Tuesday, 9 September 2008

On show in Bournemouth: the REAL Liberal Democrat narrative

Every so often, for instance in the pub after Federal Policy Committee meetings, in restaurants, or at train stations, Liberal Democrats (some of whom I know personally) come up to me and say something like, “hey Neil, are we any closer to finding our narrative?”

I’ve made a few suggestions (click here). But there may be a better way to find out. It doesn’t involve asking me or any other member of the party.

That’s right. Like all politicians and parties, we Liberal Democrats don’t control our own brand. All parties can try to shape their brand and sometimes, they succeed. But none of the parties ever own it. The voting public, not us, decides how they see the Liberal Democrats, or Labour, or the Conservatives. Their brand perception is set when they think a party has(n’t) satisfied their wishes or needs.

In making this decision, voters are influenced by an array of stories, messages, images and symbols. Those are presented by other parties, interest groups and commentators. One story can be drowned out by other counter-stories, especially if the latter are simpler and more deeply rooted in the audience’s core values or prejudices (which are usually stories). Of course, the media’s role as filter and interpreter is pivotal. And the Liberal Democrats have even less control over (or access) to the media than the other parties.

We still don’t know enough about those guiding values and prejudices and what people expect of us. And the party on its own can’t ever know for sure what conclusions people have reached. So, unless we want to make like the town cryer, shouting “hear ye, hear ye” in the town square, listing off policies, we need other people to tell us.

With these questions in mind, two fringe meetings at the forthcoming Liberal Democrat conference look as if they’ll be especially interesting. One is being run by BBC Radio 4 and the Royal Society of Arts at 1800 on Sunday 14 September at the De Suite, Royal De Vere Bath Hotel. This will feature fresh data from Ipsos MORI on what voters really stand for. As well as Ben Page from MORI, Chris Huhne MP will be one of the speakers.

To the best of my knowledge, of all the opinion polling organisations (apart from the party’s own), Populus has done the most research on how voters perceive the Liberal Democrats. Populus research in autumn 2005 found that most voters thought that the party was more united, cared about ordinary people’s problems and “[understood] the way people live their lives in today's Britain”, more than the other parties did. On issues, we scored better than the other parties on “improving the NHS” and “improving standards in schools”.

On the evidence available, the Lib Dem brand has become somewhat weaker since then. In 2006, Populus found that the Lib Dems were seen as the best party for caring about ordinary people’s problems. We had a slight edge for being “for the many not the few”. To my knowledge, they didn’t ask those questions again last year. Populus did find, however, that "median" voters saw the Liberal Democrats as well “to the left” of themselves (yes, another frame!)

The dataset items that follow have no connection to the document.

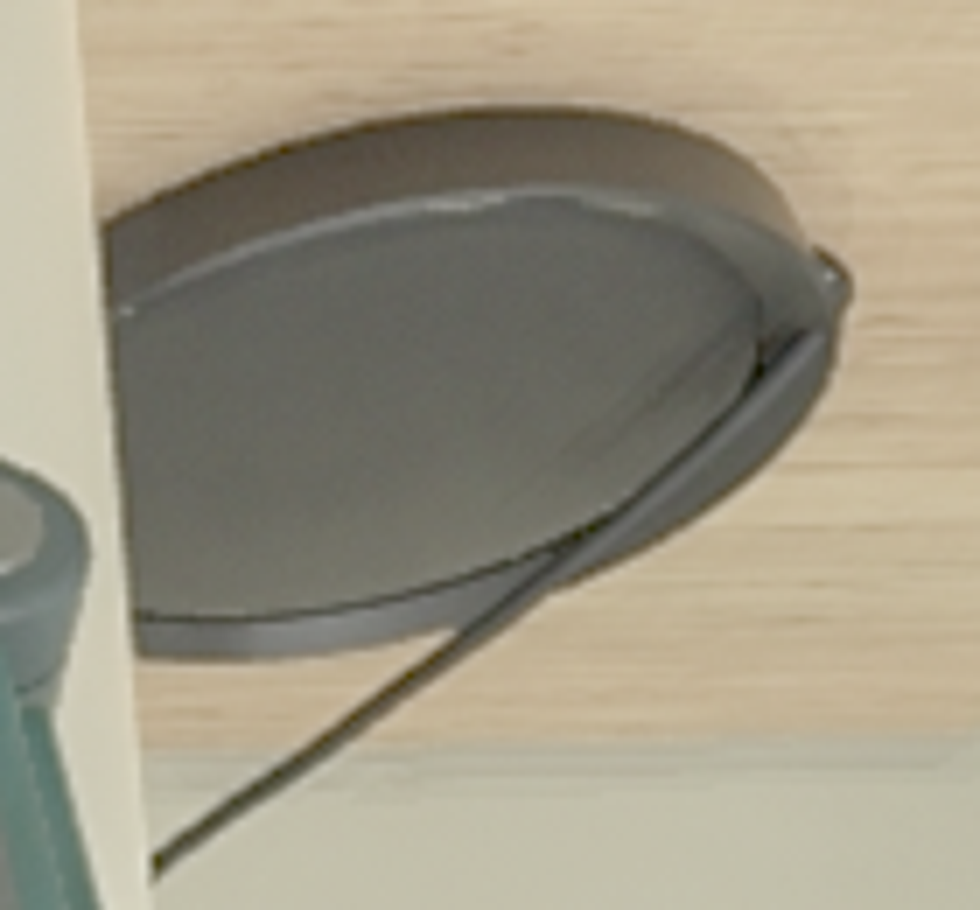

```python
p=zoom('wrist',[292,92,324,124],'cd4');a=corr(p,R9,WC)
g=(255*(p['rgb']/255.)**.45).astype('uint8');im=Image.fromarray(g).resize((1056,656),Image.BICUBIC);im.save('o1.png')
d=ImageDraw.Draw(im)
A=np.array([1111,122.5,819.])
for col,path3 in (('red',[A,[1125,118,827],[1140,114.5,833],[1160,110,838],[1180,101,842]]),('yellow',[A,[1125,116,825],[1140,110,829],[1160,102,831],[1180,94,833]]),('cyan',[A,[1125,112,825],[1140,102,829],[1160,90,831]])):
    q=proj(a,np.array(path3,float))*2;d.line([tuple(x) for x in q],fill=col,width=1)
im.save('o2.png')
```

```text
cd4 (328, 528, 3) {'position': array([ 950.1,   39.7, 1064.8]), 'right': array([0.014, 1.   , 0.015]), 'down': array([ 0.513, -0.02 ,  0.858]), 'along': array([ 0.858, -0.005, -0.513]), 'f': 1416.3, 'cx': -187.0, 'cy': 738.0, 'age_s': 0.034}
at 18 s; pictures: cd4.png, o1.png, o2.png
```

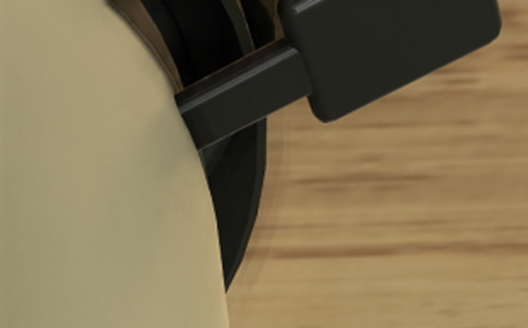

Now for the hard part. For the last three years, Populus found that clear majorities saw the Lib Dems as being “made up of decent people but their policies probably don’t really add up” and “basically a protest vote party because they have no chance of ever winning”. In 2007, seven voters in ten (a record) agreed with both of these statements. Whatever message people were getting, it wasn’t the one we wanted!

At 1300 on Monday 15th, at Restauant 1812 at the Royal Exeter Hotel, Populus (with The Times) will present their latest findings on what voters think of the Liberal Democrats. I understand that there will be new material on the party’s overall image, as well as how we are doing on the issues people care about most. Vince Cable MP will comment on the findings.

For once, I won’t be at the Populus event, having agreed to chair another fringe. I will have a good look at the findings though and urge all Liberal Democrats to do the same.

In trying to go forward and tell the voters a story, we need to start where they are.